Generalized binomial edge ideals are Cartwright-Sturmfels

TL;DR

This paper proves that generalized binomial edge ideals, associated with matrices of multiple rows, are Cartwright-Sturmfels, extending known properties of binomial edge ideals and exploring ideal constructions that preserve this property.

Contribution

It establishes that generalized binomial edge ideals are Cartwright-Sturmfels, broadening understanding of their algebraic properties and providing new results on ideal constructions.

Findings

Generalized binomial edge ideals are Cartwright-Sturmfels.

Ideal constructions can preserve the Cartwright-Sturmfels property.

Examples and counterexamples for higher minors are provided.

Abstract

Binomial edge ideals associated to a simple graph G were introduced by Herzog and collaborators and, independently, by Ohtani.

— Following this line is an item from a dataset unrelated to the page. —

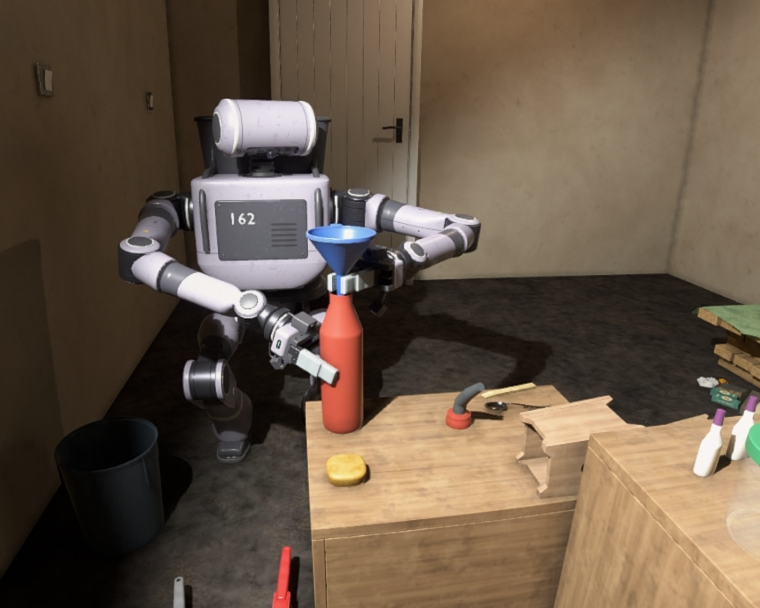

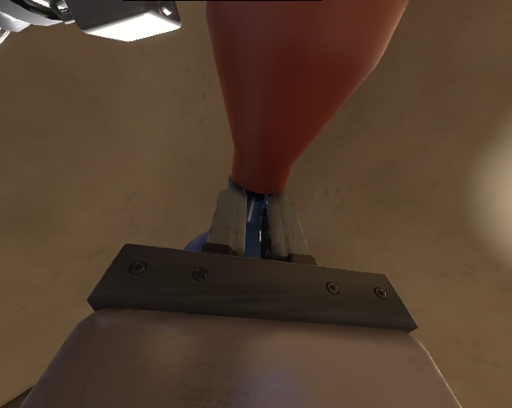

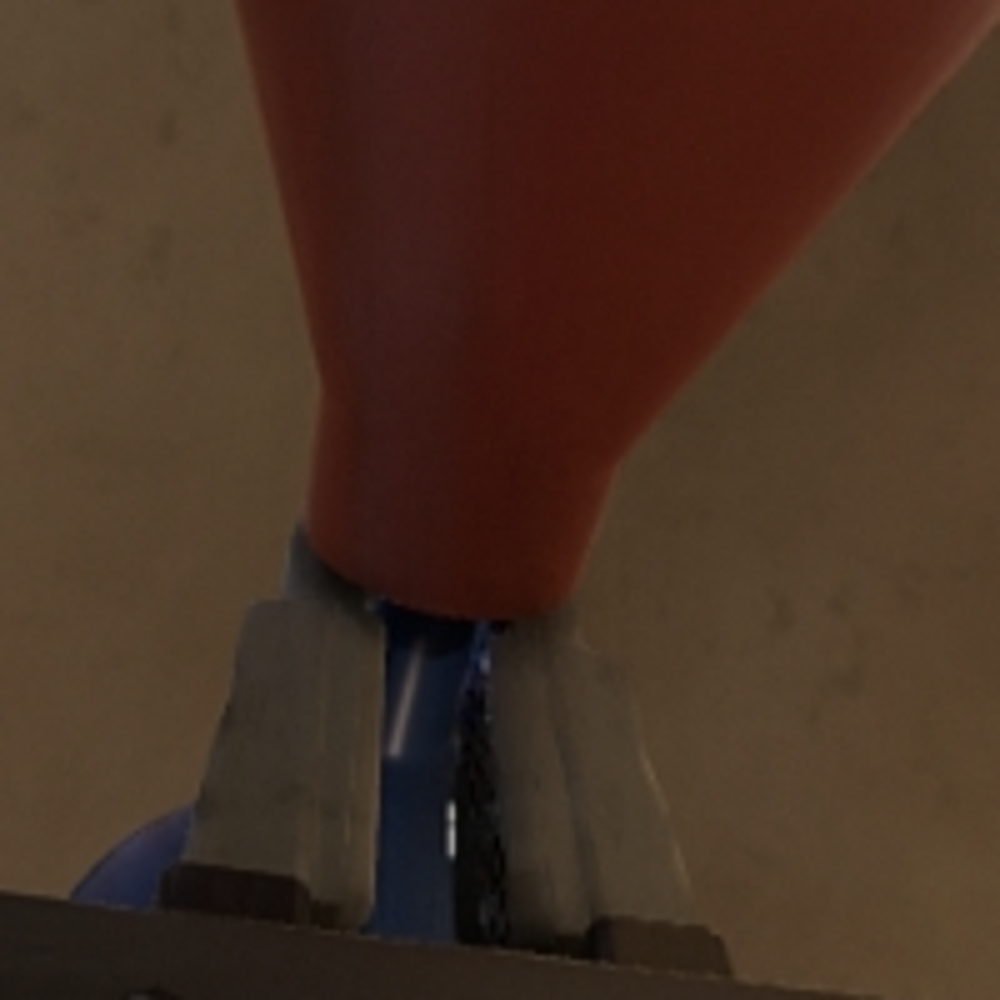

They became an ``instant classic" in combinatorial commutative algebra with more than 100 papers devoted to their investigation over the past 15 years. They exhibit many striking properties, including being radical and, moreover, Cartwright-Sturmfels. Using the fact that binomial edge ideals can be seen as ideals of 2-minors of a matrix of variables with two rows, generalized binomial edge ideals of 2-minors of matrices of m rows were introduced by Rauh and proved to be radical. The goal of this paper is to prove that generalized binomial edge ideals are Cartwright-Sturmfels. On the way we provide results on ideal constructions preserving the Cartwright-Sturmfels property. We also give examples and counterexamples to the Cartwright-Sturmfels property for higher minors.